CP: Before succeeding Ted Allen, the food and wine expert in the original “Queer Eye,” you auditioned as host of a Food Network Canada show, right?

Porowski: This was when I was Ted Allen’s assistant. He found out that they were auditioning for “Chopped Canada” and so I went in and I auditioned for it — nobody asked me to audition for it — but I got a tape in and I coached for it with this awesome coach (but) they wanted names…. They ended up going with, I forget his name, but it’s Tori Spelling’s ex-husband, or her current husband.

CP: Dean McDermott. But you ended up following in Ted’s footsteps, regardless.

Porowski: Not once did I ever walk into his house thinking: “I’m going to do this thing that you did or are doing.” And I was weirdly preparing for it. Even though I wasn’t a very good assistant. Like logistically, I’m terrible at calendars and I’m quite disorganized. I need a lot of people to help me.

CP: Do you still want to act?

Porowski: It’s something that I was very passionate about since I was a little kid, still am. It’s something that I definitely want to pursue when the time is right…. I sometimes have trouble focusing. I’m actually quite severely ADHD….

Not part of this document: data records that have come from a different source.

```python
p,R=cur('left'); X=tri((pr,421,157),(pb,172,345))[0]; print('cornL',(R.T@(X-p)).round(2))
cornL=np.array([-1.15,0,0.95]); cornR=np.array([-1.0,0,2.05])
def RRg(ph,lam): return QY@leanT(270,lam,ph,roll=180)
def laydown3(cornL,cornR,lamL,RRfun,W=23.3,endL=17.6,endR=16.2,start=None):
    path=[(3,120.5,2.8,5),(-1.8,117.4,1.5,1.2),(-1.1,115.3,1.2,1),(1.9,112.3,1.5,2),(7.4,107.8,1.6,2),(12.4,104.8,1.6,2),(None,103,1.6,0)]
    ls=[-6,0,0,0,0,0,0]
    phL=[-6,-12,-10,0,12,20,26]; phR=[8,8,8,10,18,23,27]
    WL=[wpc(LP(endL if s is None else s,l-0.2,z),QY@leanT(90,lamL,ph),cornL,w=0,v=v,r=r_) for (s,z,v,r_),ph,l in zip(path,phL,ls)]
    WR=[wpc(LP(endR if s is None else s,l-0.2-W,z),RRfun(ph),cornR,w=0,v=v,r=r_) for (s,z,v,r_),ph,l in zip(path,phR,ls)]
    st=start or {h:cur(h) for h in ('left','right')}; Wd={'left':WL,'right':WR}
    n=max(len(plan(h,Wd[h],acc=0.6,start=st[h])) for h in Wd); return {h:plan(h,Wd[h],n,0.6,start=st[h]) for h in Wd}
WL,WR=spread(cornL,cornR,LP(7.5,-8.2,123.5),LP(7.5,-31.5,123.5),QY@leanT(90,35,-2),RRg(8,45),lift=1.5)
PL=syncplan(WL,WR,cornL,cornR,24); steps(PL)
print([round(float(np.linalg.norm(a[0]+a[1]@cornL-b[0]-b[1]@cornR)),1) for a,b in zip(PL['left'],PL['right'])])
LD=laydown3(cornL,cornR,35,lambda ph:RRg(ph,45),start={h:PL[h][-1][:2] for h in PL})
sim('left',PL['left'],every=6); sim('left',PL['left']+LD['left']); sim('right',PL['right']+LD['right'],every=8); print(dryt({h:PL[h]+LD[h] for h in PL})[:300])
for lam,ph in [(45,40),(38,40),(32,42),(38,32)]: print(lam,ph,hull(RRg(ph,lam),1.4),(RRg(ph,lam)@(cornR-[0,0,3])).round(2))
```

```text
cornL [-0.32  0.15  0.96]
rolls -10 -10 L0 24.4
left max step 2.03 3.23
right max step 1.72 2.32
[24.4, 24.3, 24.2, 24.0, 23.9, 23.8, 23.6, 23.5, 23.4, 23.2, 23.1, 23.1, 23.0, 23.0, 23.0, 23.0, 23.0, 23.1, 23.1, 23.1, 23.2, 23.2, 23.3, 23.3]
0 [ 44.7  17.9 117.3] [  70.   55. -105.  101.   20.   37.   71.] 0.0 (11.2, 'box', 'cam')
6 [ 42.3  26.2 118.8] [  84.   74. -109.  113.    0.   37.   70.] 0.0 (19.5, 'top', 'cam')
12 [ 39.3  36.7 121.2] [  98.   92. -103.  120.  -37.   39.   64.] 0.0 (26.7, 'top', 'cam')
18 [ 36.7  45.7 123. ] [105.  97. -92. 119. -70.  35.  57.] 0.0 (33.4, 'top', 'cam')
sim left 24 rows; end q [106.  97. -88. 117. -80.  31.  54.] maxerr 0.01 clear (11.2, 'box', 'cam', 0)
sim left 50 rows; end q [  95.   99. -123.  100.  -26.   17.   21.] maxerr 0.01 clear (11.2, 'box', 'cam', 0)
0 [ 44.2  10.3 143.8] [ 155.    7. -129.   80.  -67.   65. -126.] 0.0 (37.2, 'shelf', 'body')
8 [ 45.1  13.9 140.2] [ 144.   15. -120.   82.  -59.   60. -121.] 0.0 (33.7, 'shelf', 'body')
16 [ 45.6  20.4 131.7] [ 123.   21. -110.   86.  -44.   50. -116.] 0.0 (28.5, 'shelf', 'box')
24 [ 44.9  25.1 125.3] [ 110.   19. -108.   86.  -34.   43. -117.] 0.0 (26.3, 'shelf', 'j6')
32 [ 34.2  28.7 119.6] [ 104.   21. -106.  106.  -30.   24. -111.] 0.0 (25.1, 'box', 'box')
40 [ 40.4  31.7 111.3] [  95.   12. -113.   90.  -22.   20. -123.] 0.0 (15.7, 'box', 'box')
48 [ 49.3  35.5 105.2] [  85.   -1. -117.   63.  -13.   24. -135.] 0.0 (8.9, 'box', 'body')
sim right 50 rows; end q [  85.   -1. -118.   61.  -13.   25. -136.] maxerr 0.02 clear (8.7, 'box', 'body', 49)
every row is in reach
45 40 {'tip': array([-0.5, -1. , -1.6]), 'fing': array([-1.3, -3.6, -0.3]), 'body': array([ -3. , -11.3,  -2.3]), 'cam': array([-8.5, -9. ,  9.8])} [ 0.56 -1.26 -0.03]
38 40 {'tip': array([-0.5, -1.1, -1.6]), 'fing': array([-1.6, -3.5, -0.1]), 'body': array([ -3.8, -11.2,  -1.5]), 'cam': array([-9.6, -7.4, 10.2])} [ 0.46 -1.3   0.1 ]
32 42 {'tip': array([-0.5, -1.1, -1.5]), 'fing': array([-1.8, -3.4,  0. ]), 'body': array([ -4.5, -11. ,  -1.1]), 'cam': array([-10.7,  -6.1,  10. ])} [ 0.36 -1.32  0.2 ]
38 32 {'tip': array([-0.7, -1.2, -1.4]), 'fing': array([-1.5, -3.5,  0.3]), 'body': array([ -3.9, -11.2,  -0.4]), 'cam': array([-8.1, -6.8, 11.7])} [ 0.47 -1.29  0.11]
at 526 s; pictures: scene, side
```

A lot of the stuff that I was auditioning for — that I was pursuing, or that I thought I wanted — was really about ego and how I wanted to be portrayed. Being on “Queer Eye” — yes, it’s entertainment and it’s a show — but it is a service job. Our point and purpose is to help other people (and) so I want to have at least a little bit of that if I pursue acting, as a visibility for LGBTQIA roles or queer parts. Just have a little bit of a focus on something that has meaning and that’s not just about me and my master plan and my ego.